The integration of process heat with regenerative steam Rankine cycles by preheating the boiler feedwater increases power generation from the steam turbines. In oxy-combustion coal based power plants, considerable compression heat from the air separation unit is available for such heat integration, however, there are at least two challenges: (1) how to integrate a heat stream with the steam cycle, and (2) how to optimize the compression scheme, accounting for the trade-off between compression work requirement and the turbine power output.

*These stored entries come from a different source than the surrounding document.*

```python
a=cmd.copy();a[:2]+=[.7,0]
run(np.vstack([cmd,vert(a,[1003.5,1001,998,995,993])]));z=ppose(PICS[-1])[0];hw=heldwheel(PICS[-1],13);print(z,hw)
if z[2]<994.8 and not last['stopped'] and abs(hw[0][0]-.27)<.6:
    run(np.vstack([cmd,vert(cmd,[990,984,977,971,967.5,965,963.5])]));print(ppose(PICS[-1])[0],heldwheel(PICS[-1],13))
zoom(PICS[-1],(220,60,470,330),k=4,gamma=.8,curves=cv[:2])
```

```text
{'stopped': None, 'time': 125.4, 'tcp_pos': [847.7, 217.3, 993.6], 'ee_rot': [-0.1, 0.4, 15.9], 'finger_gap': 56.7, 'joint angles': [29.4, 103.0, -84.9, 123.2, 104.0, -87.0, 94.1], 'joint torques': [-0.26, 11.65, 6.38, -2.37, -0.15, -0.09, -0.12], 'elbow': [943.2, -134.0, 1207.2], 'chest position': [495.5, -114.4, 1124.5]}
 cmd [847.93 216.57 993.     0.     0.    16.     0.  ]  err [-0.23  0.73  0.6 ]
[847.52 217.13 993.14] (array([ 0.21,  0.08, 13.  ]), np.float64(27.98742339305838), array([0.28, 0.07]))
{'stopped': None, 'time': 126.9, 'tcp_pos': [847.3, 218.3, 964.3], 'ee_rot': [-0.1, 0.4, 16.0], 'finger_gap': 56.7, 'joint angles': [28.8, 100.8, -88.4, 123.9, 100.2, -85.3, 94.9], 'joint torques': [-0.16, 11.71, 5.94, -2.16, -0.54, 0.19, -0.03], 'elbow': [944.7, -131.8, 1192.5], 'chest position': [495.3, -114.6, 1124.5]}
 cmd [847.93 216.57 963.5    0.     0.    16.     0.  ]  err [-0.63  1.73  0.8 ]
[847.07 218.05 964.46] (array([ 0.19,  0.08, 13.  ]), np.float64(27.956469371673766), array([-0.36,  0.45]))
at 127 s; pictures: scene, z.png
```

This paper investigates the optimal integration of the air compression train in a cryogenic air separation unit with the regenerative steam cycle in an oxy-combustion coal based power plant using MINLP (mixed Integer non-linear programming) Two special cases (adiabatic compression and “isothermal” compression) are also investigated to compare with the optimization results. The study shows that such heat integration increases the thermal efficiency of the reference power plant by a maximum of 0.5–0.6% points. The heat integration is less attractive when the temperature difference of the heat transfer between the compressed gas and the boiler feedwater is larger than 40 °C.

Suggested Citation

  • Fu, Chao & Anantharaman, Rahul & Gundersen, Truls, 2015. "Optimal integration of compression heat with regenerative steam Rankine cycles in oxy-combustion coal based power plants," Energy, Elsevier, vol. 84(C), pages 612-622.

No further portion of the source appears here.